Perdono e restituzione sono inseparabili. Noi dobbiamo perdonare il nostro fratello, cioè un fratello credente, sette volte al giorno (Lu. 17:4), ma questo perdono richiede sempre pentimento e restituzione. Ci sono due aspetti del perdono, quello religioso, o che concerne Dio, e poi l’aspetto sociale-criminale. Il peccato è sempre un’offesa contro Dio, e pertanto ci deve sempre essere un aspetto teologico per ogni peccato, cioè qualche tipo di aggiustamento o giudizio sull’uomo per la sua violazione dell’ordine di Dio. Ma il peccato coinvolge anche altri uomini, o la terra, e particolari peccati hanno particolari richieste di restituzione.

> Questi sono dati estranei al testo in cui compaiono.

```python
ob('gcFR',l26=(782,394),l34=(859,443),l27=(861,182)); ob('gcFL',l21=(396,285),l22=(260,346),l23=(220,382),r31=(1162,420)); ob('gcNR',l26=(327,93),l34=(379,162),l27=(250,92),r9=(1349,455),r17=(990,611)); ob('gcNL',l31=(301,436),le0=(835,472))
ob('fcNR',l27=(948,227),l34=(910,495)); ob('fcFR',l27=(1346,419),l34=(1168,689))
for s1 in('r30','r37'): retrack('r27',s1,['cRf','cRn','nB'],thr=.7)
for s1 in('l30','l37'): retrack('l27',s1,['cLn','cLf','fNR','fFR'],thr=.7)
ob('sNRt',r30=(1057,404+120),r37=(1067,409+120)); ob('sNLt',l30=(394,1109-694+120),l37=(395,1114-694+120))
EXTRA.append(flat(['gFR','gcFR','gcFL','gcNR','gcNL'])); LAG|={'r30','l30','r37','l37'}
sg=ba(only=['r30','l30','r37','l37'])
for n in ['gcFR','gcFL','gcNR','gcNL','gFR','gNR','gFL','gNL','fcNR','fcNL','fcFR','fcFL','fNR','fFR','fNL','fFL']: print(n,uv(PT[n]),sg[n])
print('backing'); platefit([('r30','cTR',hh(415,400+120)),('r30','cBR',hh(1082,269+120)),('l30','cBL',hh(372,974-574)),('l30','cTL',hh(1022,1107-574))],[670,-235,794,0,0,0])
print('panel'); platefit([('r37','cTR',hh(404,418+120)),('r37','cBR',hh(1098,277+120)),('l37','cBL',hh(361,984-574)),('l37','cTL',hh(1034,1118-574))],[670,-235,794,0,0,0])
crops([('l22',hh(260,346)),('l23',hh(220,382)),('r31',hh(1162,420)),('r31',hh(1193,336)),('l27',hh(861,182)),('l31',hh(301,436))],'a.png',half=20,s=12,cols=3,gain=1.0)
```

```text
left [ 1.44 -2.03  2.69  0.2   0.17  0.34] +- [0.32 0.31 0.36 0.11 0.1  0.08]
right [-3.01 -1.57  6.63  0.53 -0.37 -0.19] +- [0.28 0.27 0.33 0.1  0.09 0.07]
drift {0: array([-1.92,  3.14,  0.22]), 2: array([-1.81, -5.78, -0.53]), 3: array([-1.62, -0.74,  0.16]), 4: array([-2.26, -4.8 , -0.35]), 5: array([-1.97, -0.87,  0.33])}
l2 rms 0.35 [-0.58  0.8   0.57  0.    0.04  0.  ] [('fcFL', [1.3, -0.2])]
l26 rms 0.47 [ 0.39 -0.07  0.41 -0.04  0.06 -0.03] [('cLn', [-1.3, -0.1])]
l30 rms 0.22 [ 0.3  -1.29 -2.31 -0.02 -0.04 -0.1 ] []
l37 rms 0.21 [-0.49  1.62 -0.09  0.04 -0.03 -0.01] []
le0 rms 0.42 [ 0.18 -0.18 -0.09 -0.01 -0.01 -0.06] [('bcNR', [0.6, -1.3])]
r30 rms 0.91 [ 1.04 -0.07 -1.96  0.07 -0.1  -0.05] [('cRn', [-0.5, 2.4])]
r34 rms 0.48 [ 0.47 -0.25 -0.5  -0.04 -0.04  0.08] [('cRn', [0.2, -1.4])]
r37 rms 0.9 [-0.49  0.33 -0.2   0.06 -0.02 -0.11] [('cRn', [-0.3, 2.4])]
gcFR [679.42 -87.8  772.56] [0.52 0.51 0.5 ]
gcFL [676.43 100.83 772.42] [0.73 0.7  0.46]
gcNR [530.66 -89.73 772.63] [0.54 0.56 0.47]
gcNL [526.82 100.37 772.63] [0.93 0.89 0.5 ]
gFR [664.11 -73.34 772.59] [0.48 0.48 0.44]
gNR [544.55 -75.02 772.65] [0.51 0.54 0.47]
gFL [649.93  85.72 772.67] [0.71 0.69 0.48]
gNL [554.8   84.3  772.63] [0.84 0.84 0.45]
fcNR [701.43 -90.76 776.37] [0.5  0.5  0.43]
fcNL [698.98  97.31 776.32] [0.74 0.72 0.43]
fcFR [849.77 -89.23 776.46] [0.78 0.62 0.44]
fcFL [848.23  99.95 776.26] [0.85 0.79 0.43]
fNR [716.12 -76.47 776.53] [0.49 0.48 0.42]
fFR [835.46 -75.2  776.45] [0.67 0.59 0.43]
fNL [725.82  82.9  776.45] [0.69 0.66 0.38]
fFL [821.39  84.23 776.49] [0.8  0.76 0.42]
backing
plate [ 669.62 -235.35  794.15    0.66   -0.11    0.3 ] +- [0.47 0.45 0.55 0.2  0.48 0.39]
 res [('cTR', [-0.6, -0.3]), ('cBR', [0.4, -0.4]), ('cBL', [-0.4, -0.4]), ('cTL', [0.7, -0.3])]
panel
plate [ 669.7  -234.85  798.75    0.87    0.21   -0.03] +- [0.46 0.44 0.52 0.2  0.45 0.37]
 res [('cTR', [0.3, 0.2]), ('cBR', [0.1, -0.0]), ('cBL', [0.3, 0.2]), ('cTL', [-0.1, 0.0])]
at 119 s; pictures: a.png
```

Torniamo al fatto che, ove il peccato sia perdonato, il riferimento non è al peccato come principio ma ad un’azione particolare. I riferimenti al perdono nella legge (Le. 4-5: Nu. 15:28; ecc.) fanno riferimento a particolari azioni di peccato. Gesù Cristo pronunciò il perdono dei peccati a quelli appartenenti al patto della fede, cioè di particolari peccati dei redenti (Mt. 9:2, 5; Mc. 2:5, 9; 3:28; 4:12; Lu. 5:20, 23; 7:47, 48; Ro. 4:7; Cl. 2:13; Gm. 5:15; 1° Gv. 2:12; ecc.). Per il peccato nella sua essenza l’uomo deve morire, anziché essere perdonato; noi moriamo in Cristo come peccatori che vivono nei termini del principio del peccato, e resuscitiamo con Lui come nuove creature. Contro il peccato come principio, la pena è la morte; per il peccato inteso come una particolare azione il perdono è possibile con pentimento e restituzione.
Se teniamo questo a mente, possiamo capire perché, per quanto concerne la legge penale, la pena di morte fosse obbligatoria per i criminali incorreggibili. Coi loro ripetuti crimini tali persone rendono evidente che il crimine è il loro modo di vivere, il loro principio, per così dire. Similmente, la restituzione richiede in altri casi la pena di morte per la parte colpevole come controparte necessaria per la morte della persona innocente: la vittima.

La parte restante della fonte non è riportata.